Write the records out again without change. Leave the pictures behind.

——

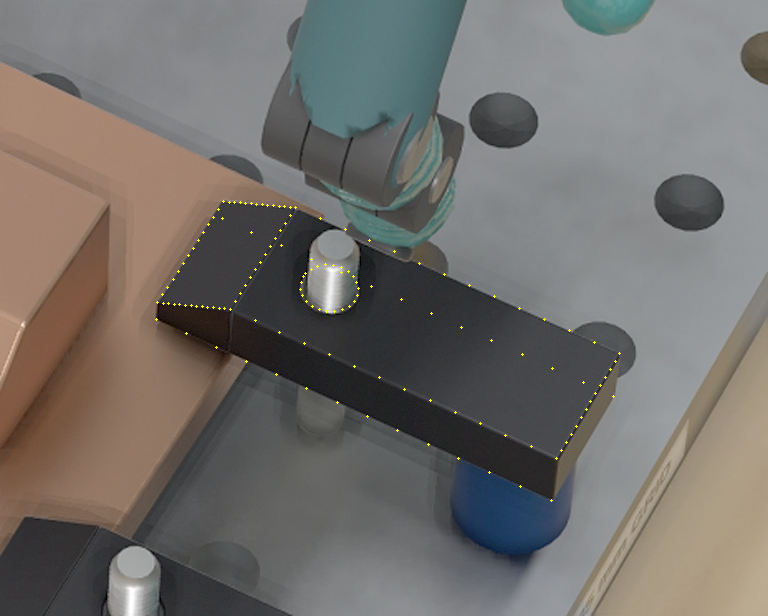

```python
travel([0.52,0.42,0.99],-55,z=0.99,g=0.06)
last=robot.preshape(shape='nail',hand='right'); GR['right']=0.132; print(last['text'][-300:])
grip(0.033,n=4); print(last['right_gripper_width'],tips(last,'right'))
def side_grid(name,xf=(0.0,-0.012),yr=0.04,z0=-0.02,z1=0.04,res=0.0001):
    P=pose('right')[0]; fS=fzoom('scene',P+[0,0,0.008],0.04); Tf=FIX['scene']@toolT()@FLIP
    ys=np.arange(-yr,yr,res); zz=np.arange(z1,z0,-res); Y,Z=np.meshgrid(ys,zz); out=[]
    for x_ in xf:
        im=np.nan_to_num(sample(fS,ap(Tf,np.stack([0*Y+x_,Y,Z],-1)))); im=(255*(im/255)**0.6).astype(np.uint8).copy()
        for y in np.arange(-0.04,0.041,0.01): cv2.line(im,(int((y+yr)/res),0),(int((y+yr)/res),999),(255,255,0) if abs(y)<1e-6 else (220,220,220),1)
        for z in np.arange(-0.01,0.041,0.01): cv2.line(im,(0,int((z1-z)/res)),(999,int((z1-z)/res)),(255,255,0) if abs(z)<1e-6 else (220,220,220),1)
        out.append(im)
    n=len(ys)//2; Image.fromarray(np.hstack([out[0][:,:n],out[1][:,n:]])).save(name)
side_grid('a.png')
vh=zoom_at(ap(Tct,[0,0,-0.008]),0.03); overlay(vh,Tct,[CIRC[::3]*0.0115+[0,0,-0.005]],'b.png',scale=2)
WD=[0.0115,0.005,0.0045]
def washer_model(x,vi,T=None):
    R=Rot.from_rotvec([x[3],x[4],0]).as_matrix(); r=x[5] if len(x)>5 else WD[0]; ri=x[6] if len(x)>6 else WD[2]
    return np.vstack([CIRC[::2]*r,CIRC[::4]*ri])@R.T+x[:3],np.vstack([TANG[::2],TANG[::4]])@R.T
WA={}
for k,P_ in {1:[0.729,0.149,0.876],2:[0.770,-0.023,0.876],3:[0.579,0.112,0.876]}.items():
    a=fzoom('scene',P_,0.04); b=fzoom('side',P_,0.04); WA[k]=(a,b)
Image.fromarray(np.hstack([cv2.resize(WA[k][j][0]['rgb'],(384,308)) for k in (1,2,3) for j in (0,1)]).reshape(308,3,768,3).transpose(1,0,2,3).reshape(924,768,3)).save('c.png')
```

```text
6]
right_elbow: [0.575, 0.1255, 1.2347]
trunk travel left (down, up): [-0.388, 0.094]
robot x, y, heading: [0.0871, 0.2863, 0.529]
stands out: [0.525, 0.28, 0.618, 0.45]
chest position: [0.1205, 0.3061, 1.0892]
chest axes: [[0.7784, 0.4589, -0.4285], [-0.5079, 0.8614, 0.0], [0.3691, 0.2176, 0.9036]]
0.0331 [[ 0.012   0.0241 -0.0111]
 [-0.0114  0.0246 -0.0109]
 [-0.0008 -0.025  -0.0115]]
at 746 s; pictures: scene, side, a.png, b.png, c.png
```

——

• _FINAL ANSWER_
```python
travel([0.52,0.42,0.99],-55,z=0.99,g=0.06)
last=robot.preshape(shape='nail',hand='right'); GR['right']=0.132; print(last['text'][-300:])
grip(0.033,n=4); print(last['right_gripper_width'],tips(last,'right'))
def side_grid(name,xf=(0.0,-0.012),yr=0.04,z0=-0.02,z1=0.04,res=0.0001):
    P=pose('right')[0]; fS=fzoom('scene',P+[0,0,0.008],0.04); Tf=FIX['scene']@toolT()@FLIP
    ys=np.arange(-yr,yr,res); zz=np.arange(z1,z0,-res); Y,Z=np.meshgrid(ys,zz); out=[]
    for x_ in xf:
        im=np.nan_to_num(sample(fS,ap(Tf,np.stack([0*Y+x_,Y,Z],-1)))); im=(255*(im/255)**0.6).astype(np.uint8).copy()
        for y in np.arange(-0.04,0.041,0.01): cv2.line(im,(int((y+yr)/res),0),(int((y+yr)/res),999),(255,255,0) if abs(y)<1e-6 else (220,220,220),1)
        for z in np.arange(-0.01,0.041,0.01): cv2.line(im,(0,int((z1-z)/res)),(999,int((z1-z)/res)),(255,255,0) if abs(z)<1e-6 else (220,220,220),1)
        out.append(im)
    n=len(ys)//2; Image.fromarray(np.hstack([out[0][:,:n],out[1][:,n:]])).save(name)
side_grid('a.png')
vh=zoom_at(ap(Tct,[0,0,-0.008]),0.03); overlay(vh,Tct,[CIRC[::3]*0.0115+[0,0,-0.005]],'b.png',scale=2)
WD=[0.0115,0.005,0.0045]
def washer_model(x,vi,T=None):
    R=Rot.from_rotvec([x[3],x[4],0]).as_matrix(); r=x[5] if len(x)>5 else WD[0]; ri=x[6] if len(x)>6 else WD[2]
    return np.vstack([CIRC[::2]*r,CIRC[::4]*ri])@R.T+x[:3],np.vstack([TANG[::2],TANG[::4]])@R.T
WA={}
for k,P_ in {1:[0.729,0.149,0.876],2:[0.770,-0.023,0.876],3:[0.579,0.112,0.876]}.items():
    a=fzoom('scene',P_,0.04); b=fzoom('side',P_,0.04); WA[k]=(a,b)
Image.fromarray(np.hstack([cv2.resize(WA[k][j][0]['rgb'],(384,308)) for k in (1,2,3) for j in (0,1)]).reshape(308,3,768,3).transpose(1,0,2,3).reshape(924,768,3)).save('c.png')
```

```text
6]
right_elbow: [0.575, 0.1255, 1.2347]
trunk travel left (down, up): [-0.388, 0.094]
robot x, y, heading: [0.0871, 0.2863, 0.529]
stands out: [0.525, 0.28, 0.618, 0.45]
chest position: [0.1205, 0.3061, 1.0892]
chest axes: [[0.7784, 0.4589, -0.4285], [-0.5079, 0.8614, 0.0], [0.3691, 0.2176, 0.9036]]
0.0331 [[ 0.012   0.0241 -0.0111]
 [-0.0114  0.0246 -0.0109]
 [-0.0008 -0.025  -0.0115]]
at 746 s; pictures: scene, side, a.png, b.png, c.png
```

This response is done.